Śmierć w grach powoli przestaje być problemem. Producenci gier doskonale wiedzą, że jest mnóstwo osób, które nie życzy sobie... przegrywać. Przegrywając odstawiają grę, wygłaszają opinie o słabym sterowaniu lub ogólnie słabej produkcji.
Dlatego też gry AAA w większości przypadków są robione pod takie ciamajdy życiowe. Assasins Creed jest idealnym przykładem gry, w której wszystko się graczowi uda. Walka, automatyczne łapanie się krawędzi itp.
Dużo nowych graczy na przestrzeni 10-u lat stało się typowymi leniami.
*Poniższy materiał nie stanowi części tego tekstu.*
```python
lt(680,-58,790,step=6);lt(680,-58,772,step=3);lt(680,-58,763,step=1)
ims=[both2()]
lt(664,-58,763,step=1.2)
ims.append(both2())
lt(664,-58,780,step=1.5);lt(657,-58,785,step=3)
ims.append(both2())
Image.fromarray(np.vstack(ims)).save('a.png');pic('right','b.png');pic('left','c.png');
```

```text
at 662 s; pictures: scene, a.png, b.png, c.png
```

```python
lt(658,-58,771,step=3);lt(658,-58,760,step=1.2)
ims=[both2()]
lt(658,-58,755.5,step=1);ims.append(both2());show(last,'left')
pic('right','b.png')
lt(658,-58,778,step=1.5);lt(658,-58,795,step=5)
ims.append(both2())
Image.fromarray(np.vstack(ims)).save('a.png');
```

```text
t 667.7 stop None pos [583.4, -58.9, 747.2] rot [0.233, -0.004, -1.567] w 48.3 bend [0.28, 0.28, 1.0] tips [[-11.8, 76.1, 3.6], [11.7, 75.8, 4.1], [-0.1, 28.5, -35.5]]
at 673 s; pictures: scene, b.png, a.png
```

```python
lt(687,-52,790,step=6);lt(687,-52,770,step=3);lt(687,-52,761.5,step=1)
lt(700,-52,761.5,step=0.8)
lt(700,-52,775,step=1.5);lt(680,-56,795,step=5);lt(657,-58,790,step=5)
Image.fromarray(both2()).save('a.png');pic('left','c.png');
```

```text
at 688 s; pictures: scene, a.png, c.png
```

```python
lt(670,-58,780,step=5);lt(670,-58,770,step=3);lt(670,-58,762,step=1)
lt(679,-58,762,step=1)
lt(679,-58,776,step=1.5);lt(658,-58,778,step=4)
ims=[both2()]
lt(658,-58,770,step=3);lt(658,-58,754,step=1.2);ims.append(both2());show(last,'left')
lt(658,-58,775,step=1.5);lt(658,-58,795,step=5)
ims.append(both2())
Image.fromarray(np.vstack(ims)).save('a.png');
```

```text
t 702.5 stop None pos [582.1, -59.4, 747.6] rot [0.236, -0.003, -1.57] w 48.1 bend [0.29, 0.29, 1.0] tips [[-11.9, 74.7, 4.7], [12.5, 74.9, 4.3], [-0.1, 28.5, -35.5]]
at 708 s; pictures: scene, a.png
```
Wyzwanie dla takich osób nie istnieje. Gra ma być bezstresowa i stworzyć iluzje "zajebistości" bo przecież wszystko się takiemu graczowi w takich grach udaje:)
Najsmutniejsze jest to, że nawet tryb hard dosyć często staje się prostym trybem, w razie gdyby taka ciamajda ustawiła wysoki poziom trudności... i odłożyła grę na półke, bo jest "słaba".
Dlatego też nie gram w większość produkcji AAA bo są robione dla debili lub traktują gracza jak debila.
W świetnym Sacrifice (ktoś pamięta?) był bardzo fajny mechanizm śmierci. Gdy wrogowie cię zabili traciłeś jedynie ciało i mogłeś dalej kontynuować właściwą rozgrywkę. Czyli kwintesencję rts'a - wydawanie rozkazów jednostkom. Jednocześnie traciło się jakąś kontrolę nad polem bitwy, ponieważ znikały czary. Jednocześnie smak porażki i brak frustracji. Może warto by to powtórzyć?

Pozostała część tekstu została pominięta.